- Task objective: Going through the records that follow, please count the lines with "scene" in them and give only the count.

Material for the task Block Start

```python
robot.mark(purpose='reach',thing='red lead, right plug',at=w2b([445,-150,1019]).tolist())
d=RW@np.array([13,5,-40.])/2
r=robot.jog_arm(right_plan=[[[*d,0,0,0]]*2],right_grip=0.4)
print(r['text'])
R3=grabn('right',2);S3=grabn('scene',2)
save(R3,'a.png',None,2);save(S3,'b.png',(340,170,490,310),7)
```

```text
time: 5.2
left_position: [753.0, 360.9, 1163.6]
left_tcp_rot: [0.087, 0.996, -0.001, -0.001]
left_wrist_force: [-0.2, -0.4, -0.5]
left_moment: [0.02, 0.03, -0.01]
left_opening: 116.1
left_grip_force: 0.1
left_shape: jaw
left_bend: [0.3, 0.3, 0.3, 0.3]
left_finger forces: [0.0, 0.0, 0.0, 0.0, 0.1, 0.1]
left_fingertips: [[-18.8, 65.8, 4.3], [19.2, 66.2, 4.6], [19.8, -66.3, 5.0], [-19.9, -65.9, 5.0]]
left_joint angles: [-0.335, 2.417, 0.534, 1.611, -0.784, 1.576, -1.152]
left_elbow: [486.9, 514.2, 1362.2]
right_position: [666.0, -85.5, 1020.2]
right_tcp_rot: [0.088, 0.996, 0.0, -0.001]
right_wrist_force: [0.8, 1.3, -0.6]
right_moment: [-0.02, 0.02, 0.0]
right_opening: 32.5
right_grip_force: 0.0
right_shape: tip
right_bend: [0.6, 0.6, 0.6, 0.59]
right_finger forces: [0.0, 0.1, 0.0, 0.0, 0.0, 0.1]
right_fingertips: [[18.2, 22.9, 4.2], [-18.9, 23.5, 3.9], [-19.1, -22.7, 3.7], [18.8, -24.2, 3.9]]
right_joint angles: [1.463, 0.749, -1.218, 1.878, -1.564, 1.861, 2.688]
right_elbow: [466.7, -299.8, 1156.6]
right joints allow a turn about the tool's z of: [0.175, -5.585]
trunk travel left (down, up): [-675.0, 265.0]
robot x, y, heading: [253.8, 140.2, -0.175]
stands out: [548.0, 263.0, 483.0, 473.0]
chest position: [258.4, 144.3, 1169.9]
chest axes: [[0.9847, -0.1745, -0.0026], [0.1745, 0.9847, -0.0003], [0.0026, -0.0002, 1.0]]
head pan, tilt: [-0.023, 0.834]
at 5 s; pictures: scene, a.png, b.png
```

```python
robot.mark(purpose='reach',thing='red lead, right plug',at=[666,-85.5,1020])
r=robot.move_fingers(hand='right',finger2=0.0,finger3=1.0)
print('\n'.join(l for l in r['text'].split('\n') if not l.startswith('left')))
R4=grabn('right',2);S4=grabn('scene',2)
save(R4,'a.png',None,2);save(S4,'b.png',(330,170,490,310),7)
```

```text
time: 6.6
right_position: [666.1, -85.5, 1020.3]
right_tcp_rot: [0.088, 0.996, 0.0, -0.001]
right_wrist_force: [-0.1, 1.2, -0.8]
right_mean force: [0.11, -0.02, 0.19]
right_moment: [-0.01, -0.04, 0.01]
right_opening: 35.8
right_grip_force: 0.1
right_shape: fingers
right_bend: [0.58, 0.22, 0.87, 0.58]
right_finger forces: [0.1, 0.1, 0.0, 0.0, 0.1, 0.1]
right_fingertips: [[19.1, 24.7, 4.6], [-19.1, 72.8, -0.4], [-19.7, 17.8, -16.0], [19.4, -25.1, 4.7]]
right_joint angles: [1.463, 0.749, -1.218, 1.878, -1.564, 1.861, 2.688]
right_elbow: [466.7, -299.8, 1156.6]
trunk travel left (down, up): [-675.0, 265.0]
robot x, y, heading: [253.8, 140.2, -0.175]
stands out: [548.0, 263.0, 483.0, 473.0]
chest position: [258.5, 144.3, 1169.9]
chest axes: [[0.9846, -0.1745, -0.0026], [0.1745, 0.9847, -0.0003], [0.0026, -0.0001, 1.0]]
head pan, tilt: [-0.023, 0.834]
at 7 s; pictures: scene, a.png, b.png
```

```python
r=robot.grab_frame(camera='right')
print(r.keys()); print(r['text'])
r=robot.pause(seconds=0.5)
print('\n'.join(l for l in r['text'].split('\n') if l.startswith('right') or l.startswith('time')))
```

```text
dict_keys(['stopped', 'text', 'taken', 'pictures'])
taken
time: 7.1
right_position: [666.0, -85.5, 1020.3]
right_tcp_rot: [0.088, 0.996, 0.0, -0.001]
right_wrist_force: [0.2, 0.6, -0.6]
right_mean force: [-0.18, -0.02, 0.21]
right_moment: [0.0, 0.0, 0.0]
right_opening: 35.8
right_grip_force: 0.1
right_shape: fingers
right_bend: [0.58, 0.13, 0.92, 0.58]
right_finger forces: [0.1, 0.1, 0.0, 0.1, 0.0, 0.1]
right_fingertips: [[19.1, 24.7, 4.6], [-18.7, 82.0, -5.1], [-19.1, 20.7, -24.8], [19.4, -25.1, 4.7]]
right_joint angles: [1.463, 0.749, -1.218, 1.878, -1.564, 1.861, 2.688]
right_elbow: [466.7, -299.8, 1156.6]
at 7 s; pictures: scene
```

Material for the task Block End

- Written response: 5